Every time I hear a parent brag that her child is her best friend, I cringe and think, “Well, that’s too bad.”  The job description of parent is mighty long—nurturer, teacher, advisor, consultant, guide, spotter, disciplinarian, consoler, cheerleader.  But I am quite sure “friend” is not on the list.

 I fully believe that you really like your child, that there are times when you get along like peas and carrots, that you say you can read each other’s minds. But your child, whether young or old, needs you to be her parent. She has enough friends, and so do you.

I know that you don’t get to spend much time with your child; both of your schedules are packed 24/7.  So you want what little time you have together to be pleasant. I know it’s just easier to say yes, and everyone will be happy…for the moment.

I was told the story of a 15 year old girl who was invited to a party at a school mate’s house.   Her mother, as she has always done, called the party giver’s parents to check on the plan. The father shared that he was okay with beer and vodka, “… but I draw the line at weed.”  (No joke!)  His response to the supervision question was, “I’m not the kind of dad who checks on the kids all the time, but I will be at home.” Upon hearing the news that she would not be going to the party, the girl was furious, really furious.  It lasted many hours. But the next day it was as if it had never happened. “In fact,” Mom said, “she was unusually friendly and warm.”

Being a parent requires you to make some tough calls, to be unpopular, even hated sometimes. You will be the meanest mom in the world and threatened with a child who wants to live with another family, maybe run away. You will feel like a salmon swimming upstream when you’re told that alllllllllllll the other kids’ parents said they could, and you still say no.  But this IS your job.

Children are not like self-basting turkeys; they just can’t grow themselves.  Children will seek all the good stuff they can get—be it extra tv time, cookies from the platter, or minutes at the mall. And they count on you to stop them, to rein them back in. It is their job to test the limits; it is your job to stop them.  And as children get older, more than ever they rely on you to be their brakes, especially when faced with peer pressure. “No, my dad will kill me if I get home after curfew.”

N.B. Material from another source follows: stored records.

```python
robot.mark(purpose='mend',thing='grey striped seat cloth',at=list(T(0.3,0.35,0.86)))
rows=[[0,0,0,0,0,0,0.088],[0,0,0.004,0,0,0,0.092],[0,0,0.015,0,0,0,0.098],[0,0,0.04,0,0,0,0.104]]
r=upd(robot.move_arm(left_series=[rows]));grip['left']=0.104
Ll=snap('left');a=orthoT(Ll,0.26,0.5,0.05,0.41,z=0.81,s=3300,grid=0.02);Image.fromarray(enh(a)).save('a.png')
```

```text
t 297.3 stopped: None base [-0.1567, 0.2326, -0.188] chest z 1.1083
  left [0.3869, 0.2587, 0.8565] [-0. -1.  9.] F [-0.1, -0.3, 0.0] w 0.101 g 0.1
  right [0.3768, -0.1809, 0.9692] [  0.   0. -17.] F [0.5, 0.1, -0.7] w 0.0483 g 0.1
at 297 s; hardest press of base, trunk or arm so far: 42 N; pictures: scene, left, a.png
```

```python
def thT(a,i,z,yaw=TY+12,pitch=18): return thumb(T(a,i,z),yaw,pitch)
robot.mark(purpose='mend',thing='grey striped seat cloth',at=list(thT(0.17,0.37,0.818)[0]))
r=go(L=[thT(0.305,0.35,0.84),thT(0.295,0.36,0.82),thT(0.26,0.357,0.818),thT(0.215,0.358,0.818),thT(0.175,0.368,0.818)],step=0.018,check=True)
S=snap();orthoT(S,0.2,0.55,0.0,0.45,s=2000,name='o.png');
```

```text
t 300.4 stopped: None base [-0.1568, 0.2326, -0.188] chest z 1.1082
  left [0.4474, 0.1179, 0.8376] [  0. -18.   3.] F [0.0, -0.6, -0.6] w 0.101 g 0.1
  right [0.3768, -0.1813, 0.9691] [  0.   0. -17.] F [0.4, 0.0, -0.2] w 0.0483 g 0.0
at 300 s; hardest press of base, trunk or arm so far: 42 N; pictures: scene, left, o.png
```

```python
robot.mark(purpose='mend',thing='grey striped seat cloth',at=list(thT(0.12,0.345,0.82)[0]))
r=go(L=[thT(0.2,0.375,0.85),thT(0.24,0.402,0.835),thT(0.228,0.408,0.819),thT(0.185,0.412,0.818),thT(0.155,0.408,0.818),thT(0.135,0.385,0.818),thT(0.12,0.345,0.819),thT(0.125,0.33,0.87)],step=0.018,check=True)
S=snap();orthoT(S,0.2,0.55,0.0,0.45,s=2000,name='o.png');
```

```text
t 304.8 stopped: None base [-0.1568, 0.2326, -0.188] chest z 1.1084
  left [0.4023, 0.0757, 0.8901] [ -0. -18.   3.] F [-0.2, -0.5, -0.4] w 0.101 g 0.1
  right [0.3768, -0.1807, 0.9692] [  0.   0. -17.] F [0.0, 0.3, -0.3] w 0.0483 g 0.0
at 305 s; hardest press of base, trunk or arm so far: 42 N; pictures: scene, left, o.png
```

Your child needs to know that you love her so much that you will tolerate her explosive protest when you lay down the law and you will not change your mind because of it.  Nothing can be more important to you than her well being, her safety, and her learning the rules of the road.

This is the job of a parent…not a friend.

: Boundaries, Drinking, Kids and Alcohol, Limits, Melt downs, Overscheduling, parent as parent, Parent as teacher, saying NO, Tantrums
11 Comments

Reader Interactions

Comments

  1. Dr. Erica Rivera says

    April 4, 2011 at 1:10 pm

    Betsy – This was absolutely wonderful! I LOVE your humor infused reality check for parents. So incredibly important points. Thank you.

  2. @tshaka_zulu says

    April 4, 2011 at 4:38 pm

    Absolutely love this post. Of course, you’re preaching to the choir here, but the more people shouting this from the rooftops, the better!

    Thank you. 🙂

  3. won says

    April 4, 2011 at 4:41 pm

    Now if only this could permeate my ex’s soul. So often he says “well, he (son) didn’t want to do it”.

    It becomes such an alienating response when repeatedly given. He feels so much better for being his buddy. And I become more and more the #*&!*. My son is probably the only person that wants to call his dad when he gets in trouble at home or at school.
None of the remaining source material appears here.